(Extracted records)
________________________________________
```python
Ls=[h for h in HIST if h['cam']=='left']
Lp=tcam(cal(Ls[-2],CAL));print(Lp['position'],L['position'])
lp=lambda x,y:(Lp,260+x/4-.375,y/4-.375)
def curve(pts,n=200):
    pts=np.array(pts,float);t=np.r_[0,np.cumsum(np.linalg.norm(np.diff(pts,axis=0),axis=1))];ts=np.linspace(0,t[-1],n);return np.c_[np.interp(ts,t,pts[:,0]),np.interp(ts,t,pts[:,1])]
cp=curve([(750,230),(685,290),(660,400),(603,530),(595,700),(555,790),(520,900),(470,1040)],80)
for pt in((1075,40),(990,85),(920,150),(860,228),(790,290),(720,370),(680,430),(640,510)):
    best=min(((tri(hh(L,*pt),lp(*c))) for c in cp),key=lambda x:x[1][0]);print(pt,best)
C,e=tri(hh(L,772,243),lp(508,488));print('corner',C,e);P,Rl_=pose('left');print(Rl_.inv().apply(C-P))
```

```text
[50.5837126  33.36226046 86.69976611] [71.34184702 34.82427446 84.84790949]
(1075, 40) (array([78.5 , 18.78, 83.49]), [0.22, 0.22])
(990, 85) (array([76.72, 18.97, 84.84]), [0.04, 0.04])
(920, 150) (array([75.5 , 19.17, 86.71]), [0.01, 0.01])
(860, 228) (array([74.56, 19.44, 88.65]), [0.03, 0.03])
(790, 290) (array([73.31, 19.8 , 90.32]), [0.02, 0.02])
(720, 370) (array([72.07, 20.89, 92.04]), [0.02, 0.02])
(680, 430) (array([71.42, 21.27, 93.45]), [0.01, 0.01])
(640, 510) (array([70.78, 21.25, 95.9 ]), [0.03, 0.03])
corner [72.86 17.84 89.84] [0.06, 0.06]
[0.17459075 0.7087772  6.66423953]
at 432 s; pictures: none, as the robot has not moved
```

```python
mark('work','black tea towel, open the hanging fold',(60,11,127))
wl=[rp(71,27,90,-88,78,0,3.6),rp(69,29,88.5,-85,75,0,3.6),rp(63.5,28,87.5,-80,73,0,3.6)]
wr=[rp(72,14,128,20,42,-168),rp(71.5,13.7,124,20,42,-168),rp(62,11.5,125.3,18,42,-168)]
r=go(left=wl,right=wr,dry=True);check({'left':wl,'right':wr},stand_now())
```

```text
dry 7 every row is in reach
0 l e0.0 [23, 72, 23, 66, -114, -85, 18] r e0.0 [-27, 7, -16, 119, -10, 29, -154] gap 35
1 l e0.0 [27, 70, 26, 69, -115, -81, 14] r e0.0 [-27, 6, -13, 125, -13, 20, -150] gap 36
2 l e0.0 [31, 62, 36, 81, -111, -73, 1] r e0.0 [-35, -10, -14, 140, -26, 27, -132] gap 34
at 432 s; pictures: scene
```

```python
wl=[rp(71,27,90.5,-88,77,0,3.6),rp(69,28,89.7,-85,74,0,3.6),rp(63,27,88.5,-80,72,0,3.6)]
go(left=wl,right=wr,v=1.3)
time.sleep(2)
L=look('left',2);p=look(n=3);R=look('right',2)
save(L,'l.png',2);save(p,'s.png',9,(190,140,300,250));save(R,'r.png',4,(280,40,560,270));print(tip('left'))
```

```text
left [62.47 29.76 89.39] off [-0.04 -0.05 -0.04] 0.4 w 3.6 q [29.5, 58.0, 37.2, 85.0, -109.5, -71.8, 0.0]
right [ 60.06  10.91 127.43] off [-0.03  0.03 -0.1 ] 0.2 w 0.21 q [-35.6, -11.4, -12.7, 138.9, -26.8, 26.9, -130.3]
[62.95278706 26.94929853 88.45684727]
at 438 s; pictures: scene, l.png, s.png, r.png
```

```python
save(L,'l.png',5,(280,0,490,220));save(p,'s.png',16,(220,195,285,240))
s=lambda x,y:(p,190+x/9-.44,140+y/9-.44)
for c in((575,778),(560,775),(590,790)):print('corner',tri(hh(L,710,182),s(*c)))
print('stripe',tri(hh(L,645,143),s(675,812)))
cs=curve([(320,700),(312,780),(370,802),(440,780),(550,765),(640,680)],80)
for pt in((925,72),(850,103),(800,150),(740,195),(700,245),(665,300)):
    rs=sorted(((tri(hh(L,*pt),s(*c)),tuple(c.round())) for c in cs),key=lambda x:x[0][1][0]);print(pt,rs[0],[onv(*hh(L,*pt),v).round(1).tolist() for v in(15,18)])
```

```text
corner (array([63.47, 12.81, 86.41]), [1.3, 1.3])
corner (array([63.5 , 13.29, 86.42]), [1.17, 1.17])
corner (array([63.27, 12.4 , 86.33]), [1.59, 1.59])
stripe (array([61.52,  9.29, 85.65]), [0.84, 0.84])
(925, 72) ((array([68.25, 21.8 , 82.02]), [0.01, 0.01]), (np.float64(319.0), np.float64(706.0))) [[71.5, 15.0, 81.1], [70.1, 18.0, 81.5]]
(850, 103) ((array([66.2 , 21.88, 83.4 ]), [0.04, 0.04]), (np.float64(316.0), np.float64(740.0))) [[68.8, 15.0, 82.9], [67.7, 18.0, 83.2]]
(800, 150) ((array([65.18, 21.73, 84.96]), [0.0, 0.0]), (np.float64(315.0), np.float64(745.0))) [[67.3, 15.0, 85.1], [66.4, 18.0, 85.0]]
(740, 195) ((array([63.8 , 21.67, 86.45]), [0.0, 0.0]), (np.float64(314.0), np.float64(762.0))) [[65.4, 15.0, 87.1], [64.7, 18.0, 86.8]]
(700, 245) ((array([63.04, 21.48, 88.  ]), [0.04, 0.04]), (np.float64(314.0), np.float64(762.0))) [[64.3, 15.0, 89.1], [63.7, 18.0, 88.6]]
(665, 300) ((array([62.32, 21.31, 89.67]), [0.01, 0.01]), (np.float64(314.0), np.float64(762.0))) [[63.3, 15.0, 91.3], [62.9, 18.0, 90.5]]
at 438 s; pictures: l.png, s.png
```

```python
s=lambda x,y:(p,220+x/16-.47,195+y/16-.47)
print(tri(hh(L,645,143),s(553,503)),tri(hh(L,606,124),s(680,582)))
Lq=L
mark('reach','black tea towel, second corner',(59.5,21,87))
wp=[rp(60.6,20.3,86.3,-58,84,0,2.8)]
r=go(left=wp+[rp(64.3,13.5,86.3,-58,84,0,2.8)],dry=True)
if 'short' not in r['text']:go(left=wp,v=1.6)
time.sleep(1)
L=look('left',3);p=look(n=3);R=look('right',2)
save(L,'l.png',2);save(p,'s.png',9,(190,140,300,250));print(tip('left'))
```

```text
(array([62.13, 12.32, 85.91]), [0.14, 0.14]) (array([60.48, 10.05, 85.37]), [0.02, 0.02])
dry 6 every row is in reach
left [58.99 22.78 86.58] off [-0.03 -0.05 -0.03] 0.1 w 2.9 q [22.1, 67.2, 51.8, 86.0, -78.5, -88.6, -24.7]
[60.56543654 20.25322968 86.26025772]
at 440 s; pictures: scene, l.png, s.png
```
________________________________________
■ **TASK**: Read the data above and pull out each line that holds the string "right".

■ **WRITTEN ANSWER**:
r=go(left=wl,right=wr,dry=True);check({'left':wl,'right':wr},stand_now())
go(left=wl,right=wr,v=1.3)
L=look('left',2);p=look(n=3);R=look('right',2)
right [ 60.06  10.91 127.43] off [-0.03  0.03 -0.1 ] 0.2 w 0.21 q [-35.6, -11.4, -12.7, 138.9, -26.8, 26.9, -130.3]
L=look('left',3);p=look(n=3);R=look('right',2)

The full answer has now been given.